The legislative priorities of the council shouldn’t come as much of a surprise: I-695 weighs heavily on their minds, and last year’s budget surplus is being quickly eaten away by mounting WTO bills. That investigation also promises to be politically wired, influenced by council relations with the public, Mayor Schell, and the police department. Then there’s a new police chief to be hired and confirmed, and a new police accountability mechanism to try out—with a new police guild contract. Charged times ahead.
Actions, not gestures
Last year I spent a few weeks slogging through the lengthy but worthwhile 1989 Taylor Branch biography of Martin Luther King Jr., Parting the Waters. I always have mixed feelings about the holiday for Martin Luther King Jr.’s birthday. As the public ambivalence toward recent WTO demonstrations showed, civil disobedience that challenges power, the type championed by King, is none too popular. We choose to forget that King was largely a public pariah among whites (that is, real citizens) in his time. Today, we wonder how folks like the Direct Action Network were so invisible in the weeks before WTO. King’s followers were at least as invisible.
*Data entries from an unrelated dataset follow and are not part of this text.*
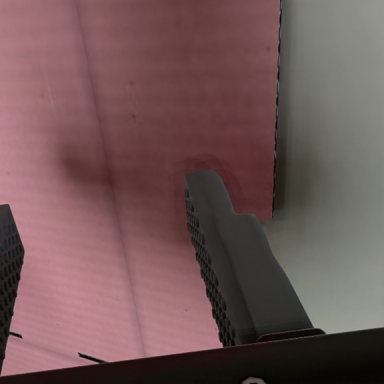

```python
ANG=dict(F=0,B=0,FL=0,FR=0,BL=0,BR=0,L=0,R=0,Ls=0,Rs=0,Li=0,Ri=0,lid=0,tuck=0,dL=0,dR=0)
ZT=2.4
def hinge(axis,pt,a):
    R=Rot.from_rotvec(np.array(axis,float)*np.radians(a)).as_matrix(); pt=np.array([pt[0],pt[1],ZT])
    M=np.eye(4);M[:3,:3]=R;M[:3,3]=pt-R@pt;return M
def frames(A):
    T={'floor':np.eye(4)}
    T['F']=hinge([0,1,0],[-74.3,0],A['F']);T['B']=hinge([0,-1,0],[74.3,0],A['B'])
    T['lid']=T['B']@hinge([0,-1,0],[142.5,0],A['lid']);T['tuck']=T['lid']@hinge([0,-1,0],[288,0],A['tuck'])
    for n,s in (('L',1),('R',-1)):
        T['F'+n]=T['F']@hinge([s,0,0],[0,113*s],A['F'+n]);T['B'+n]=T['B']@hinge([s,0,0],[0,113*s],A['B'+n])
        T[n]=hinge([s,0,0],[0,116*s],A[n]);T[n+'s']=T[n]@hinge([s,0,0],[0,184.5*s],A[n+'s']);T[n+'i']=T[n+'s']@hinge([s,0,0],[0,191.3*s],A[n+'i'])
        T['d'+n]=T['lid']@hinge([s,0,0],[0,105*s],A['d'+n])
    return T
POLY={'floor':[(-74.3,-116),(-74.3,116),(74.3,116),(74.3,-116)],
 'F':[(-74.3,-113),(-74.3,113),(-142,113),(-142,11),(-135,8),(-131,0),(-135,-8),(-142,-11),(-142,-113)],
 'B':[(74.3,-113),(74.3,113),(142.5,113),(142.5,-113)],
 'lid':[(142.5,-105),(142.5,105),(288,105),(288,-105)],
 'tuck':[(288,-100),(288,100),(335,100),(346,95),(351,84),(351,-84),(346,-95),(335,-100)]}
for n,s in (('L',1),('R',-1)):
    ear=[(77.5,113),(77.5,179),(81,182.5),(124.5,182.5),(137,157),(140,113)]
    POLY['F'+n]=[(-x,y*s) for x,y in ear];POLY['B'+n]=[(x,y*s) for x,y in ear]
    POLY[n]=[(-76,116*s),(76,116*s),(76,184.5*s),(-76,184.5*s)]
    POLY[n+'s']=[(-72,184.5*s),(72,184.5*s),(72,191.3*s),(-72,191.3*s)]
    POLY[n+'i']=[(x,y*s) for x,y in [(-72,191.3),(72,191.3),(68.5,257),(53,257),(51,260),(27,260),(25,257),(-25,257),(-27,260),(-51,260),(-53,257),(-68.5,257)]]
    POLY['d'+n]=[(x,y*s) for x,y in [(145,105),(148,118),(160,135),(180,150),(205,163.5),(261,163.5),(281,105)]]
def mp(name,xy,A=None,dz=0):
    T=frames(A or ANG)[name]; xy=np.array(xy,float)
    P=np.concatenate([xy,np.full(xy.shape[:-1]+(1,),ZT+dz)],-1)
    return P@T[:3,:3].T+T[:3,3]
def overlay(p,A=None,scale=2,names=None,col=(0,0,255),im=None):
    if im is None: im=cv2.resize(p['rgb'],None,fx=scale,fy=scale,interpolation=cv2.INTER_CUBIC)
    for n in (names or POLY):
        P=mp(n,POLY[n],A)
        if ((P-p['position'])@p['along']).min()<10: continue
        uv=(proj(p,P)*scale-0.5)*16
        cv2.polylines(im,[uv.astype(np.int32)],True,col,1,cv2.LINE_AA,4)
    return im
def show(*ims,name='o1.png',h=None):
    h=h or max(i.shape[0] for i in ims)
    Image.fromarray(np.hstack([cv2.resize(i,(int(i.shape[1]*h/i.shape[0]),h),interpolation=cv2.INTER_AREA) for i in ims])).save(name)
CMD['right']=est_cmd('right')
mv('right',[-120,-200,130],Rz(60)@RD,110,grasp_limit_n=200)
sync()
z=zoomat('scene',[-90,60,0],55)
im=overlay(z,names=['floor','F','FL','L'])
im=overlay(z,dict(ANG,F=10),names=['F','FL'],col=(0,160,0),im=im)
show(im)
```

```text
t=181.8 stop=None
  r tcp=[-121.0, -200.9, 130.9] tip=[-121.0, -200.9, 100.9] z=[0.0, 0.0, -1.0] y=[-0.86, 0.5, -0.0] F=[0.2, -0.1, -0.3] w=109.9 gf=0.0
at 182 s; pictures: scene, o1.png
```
In his last years, King moved to a much broader vision of the changes that were needed to bring about a just society. He was shot in Memphis while supporting striking sanitation workers. His last great initiative, the “Poor Peoples’ Campaign,” focused on economic justice, not race. His movement made important linkages with unions and the poor. And he—like Malcolm X before him—had begun to speak out against both Vietnam and policies of US economic and military conquest around the globe. We choose to adore King in part because many of King’s fellow activists weren’t nearly so polite or chummy with presidents and Nobel committees. It wasn’t merely a McDonald’s or Old Navy window breaking in black America in the ’60s: Cities were burning—Watts, Newark, Detroit.
The racism King and many others fought was not just in the South, not just against the Bull Connors and Lester Maddoxes, but occurred and continues to occur in every city and county in the US. For 300 years, scapegoating Southern bigotry has let the rest of US society off the hook for our systemic and ongoing white supremacism. Few white Seattleites are familiar with our history: the housing and school segregation, laws barring Asians from owning land, the marches downtown from Garfield High School, police harassment of both radical and mainstream black activists, the assassination of Edwin Pratt. We don’t know the stories of the people, many still with us, who led those struggles in Seattle. The overt racism of Montgomery 1955 is mostly gone, but still part of Seattle 2000; it shows up in Seattle’s geography, in its jails, and even in its very earnest and extremely white leftie activist groups.
Which brings me to the campaign by King County Council member Larry Gossett and others to put King’s image in the county symbol. Martin Luther King Jr. County is, depending on your view, either a noble gesture, taking advantage of a coincidence in name with a long-forgotten vice president, or it’s an open joke, a pitiful gesture by white liberals to avoid taking responsibility for the serious racial breaches in economic and social mobility in Seattle. Funny, but even with Norm Rice, Ron Sims, and Gary Locke in our midst, we’ve still got those breaches. And how is it that we’ve got this campaign in a year in which the county is cutting back social services?
Adopting a King logo for the official design of Martin Luther King Jr. County would be a unique and appropriate honor; but his legacy deserves far more. It deserves that we honor what he actually did, in inspiring and bringing out the best in people, and that we make his vision a priority as we work to elevate everyone in this age of uneven prosperity. Action, not gestures, is the best way to celebrate Martin Luther King Jr.